Workday’s (NASDAQ:WDAY) disappointing analyst day sent fear rippling through the sector, punishing cloud stocks throughout the market. The company maintained its full-year guidance but hinted at topline deceleration. Signs of a topline slowdown for a firm that sports such hefty valuation multiples was a red flag for investors. WDAY plummeted over 11% yesterday and continues to decline in morning trading.

The double-digit revenue multiples that these cloud stocks have been donning may be in excess of what they are worth. Valuation concerns have been haunting stocks and investors alike in the second half of this year as the markets attempt to correct any overly rich multiples.

This broader cloud decline driven by Workday concerns is overplayed for a couple of reasons.

One, the cloud industry can’t be so easily lumped together as the space is incredibly heterogeneous, with the only real similarity being the way the products are deployed.
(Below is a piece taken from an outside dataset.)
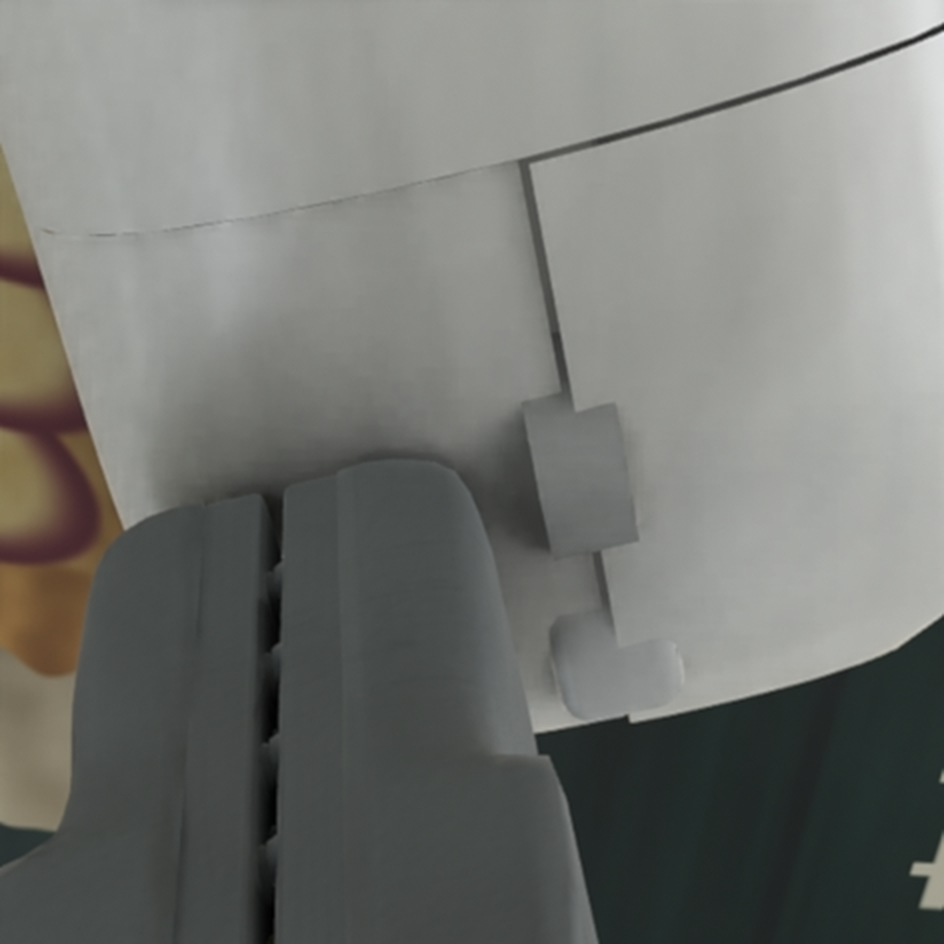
Workday’s primary product offering is its cloud-based human capital management or HCM, though it offers some other enterprise software solutions.

Cloud-based HCM is a particular enterprise cloud segment that doesn’t necessarily have any correlation with the broader category. There were other company-specific concerns like acquisition delays and deceleration due to substantial market penetration.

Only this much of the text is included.